Lisa leans back laughing and tells me, “The last words she spoke to me were ‘**** off, I am skint,’ when I asked her for 10 pence for a Woppa bar!”
“I have some comfort in that mum’s eyes were given up for transplant and Grandma got a letter thanking her for the gift of sight from the mother of the girl that got them.
“There are so many times and not just with this illness, that I have wanted my mum, when my kids were born, when I got married and they were always the hardest days, but I always took a photograph of her with me. I was the same with my grandma when she died because when mum died Gran became my mum. Gran was the voice that kept everyone together.
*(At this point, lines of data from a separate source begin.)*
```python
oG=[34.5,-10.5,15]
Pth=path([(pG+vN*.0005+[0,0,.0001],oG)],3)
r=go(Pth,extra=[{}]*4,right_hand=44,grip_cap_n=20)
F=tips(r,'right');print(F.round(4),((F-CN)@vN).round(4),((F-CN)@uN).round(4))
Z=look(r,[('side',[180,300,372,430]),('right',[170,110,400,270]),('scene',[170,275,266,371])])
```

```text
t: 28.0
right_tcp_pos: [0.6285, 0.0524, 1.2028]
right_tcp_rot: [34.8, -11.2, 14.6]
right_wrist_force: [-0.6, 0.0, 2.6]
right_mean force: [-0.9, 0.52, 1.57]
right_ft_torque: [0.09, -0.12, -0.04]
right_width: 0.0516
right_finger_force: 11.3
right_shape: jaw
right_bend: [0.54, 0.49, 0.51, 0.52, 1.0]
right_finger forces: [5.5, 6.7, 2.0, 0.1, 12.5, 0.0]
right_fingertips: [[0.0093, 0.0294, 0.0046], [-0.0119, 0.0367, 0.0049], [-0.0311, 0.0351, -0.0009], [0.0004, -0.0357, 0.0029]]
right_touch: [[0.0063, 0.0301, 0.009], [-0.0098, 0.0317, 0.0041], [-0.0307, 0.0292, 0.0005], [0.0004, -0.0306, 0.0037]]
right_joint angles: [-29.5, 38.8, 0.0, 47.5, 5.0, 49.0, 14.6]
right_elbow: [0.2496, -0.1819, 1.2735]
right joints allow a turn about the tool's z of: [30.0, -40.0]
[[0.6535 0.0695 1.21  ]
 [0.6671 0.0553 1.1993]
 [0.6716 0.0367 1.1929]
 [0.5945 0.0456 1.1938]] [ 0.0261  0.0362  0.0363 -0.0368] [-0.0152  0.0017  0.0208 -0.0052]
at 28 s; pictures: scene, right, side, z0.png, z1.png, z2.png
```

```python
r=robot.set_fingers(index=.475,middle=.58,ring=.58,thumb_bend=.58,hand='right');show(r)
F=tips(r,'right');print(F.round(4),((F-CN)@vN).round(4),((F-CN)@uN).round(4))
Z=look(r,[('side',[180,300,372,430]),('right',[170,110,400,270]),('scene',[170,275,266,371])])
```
“Sometimes I feel a presence at the side of my bed. I have told Paul whoever it is coming to the bed better **** off because at the time that I feel it, I think is this it? Is this when I am going? But I haven’t had that for a good few weeks now luckily. I think I will end up stuck in between worlds between heaven and hell!
“At the minute I am positive and cracking on, and that is why I am off to get a beer now. It’s dinnertime, do you want one?”